I've got that basically done and I think I'm going to put in an order for about 50 or so tonight. I only need 12 for the entire wall, but I've got to plan for screw-ups. The little bit of soldering I did on one of the boards was rather troublesome. I'm getting better, but I've still got a long way to go if I want to make 12 completely-working boards. The main issues I'm having are that there ends up being non-infinite resistance between the pins. Anything under 1 MOhm, I've found, is just asking for trouble. Hopefully, the solder mask will help fix all of those issues.

Even with the holes being way too small, I was able to solder the headers on (with a ton of solder) and test the board out. Of the 4 chips soldered on one of the boards, I've only really been able to get 1 of them working properly.


Not a whole lot of progress other than that... I've got another list of random things I need to order from Digi-Key next, but they can wait until I have something else more critical to order.

Acrylic + Contact Paper = Super-Happy Fun Time

So I was informed (and it makes sense) that most people really don't have any idea what the wall will actually look like. I've talked a lot about it, but never really had any visual aide to go along with it. Well, here you go:



A small amount of explanation is in order for these pictures. The black-and-white one is fairly simplistic... just showing the pixels and the locations of the distance sensors. The heavy dark line running across the middle is the division between the two microcontrollers. One will be controlling the top half of components, another will be controlling the bottom half. The 2 zig-zag lines and the other 2 horizontal lines are meant to show how the LED driver boards are to be partitioned. Each board (with 4 driver chips) will cover a single region. Each of the 4 ADC's that I'm going to be using for the distance sensors will cover 2 rows of distance sensors.

If needed (for framerate reasons), I can also split the design up into 4 microcontroller regions, so each microcontroller has 60 pixels and 8 distance sensors. This may be a better approach, because I really have no idea how much computation or communication time is going to be needed for the ADC's. Switching over from 2 to 4 microcontrollers shouldn't be too much of an issue either. The colored plan is merely to illustrate the arrangement of driver chips to LEDs that they would be controlling. A single driver chip would be controlling all same-colored, touching triangles in a given region.
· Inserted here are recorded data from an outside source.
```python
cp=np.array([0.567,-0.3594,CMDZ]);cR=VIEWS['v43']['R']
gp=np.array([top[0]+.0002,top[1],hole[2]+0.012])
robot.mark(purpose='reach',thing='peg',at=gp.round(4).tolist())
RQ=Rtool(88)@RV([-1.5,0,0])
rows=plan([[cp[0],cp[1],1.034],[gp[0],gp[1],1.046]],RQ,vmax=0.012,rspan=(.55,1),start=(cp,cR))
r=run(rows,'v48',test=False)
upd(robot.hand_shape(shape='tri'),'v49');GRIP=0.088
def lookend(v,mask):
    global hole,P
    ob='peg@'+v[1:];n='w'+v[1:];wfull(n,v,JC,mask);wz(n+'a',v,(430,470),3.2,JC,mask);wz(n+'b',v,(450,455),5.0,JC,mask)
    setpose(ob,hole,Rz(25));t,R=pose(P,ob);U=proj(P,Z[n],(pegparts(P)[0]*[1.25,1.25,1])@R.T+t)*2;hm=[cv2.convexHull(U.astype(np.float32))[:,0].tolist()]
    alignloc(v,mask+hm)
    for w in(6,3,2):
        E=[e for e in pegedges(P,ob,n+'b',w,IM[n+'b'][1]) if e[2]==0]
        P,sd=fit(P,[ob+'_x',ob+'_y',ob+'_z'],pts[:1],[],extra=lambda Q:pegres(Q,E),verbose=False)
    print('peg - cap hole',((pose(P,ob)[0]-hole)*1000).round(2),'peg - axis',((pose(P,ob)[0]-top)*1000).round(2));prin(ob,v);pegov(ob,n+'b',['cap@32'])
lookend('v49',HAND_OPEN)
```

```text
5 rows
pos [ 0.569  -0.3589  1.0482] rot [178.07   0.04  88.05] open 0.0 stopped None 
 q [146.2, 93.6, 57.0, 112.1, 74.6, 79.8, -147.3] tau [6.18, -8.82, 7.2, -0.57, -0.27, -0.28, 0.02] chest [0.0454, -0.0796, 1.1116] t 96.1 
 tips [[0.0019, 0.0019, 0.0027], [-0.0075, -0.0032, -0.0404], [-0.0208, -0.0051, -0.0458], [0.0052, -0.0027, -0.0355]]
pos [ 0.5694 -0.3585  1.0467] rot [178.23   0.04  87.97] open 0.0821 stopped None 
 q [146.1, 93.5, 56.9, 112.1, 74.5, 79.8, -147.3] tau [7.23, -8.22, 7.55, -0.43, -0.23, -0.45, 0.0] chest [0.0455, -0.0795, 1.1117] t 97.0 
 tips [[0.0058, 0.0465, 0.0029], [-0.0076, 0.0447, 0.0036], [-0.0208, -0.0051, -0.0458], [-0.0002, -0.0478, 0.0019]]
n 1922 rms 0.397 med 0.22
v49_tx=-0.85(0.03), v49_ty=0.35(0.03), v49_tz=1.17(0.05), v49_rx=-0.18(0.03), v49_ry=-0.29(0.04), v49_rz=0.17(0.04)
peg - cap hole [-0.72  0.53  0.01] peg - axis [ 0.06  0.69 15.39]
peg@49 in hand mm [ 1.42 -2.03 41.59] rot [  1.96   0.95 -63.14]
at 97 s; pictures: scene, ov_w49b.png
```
So all of the bright yellow triangles on the first row are controlled by 1 driver chip, all of the darker yellow ones below it are controlled by a 2nd driver chip, etc. This makes 48 driver chips in total.


Acrylic + Contact Paper

So I picked up a smallish piece of acrylic, an acrylic knife, and a hard plastic "squegee" today for testing out my diffuser idea. First, I tried cutting the 0.093"-thick acrylic with the knife. It took about 10-20 scoring attempts before I was finally able to break it. If I were to use acrylic that thickness for the final project, I'll probably do 20-40 instead. It didn't quite shear perfectly.
After that, I attempted to apply contact paper to the thin strip I snapped off. It went OK, except that a few stray random hairs and other debris managed to get between the contact paper and the acrylic. The contact paper ripped rather easily if there is something hard under it when I was trying to remove air bubbles from under it. The effects of the rip were minimal and recoverable, but certainly not desirable.

For my second attempt, I moved to a safer area and tried to keep it as clean as possible. I was working on a much larger piece, one that required 2 full widths of contact paper to cover completely, so I had a much harder time getting it on there straight. I faired much better with debris between the contact paper and the acrylic, but it still wasn't perfect.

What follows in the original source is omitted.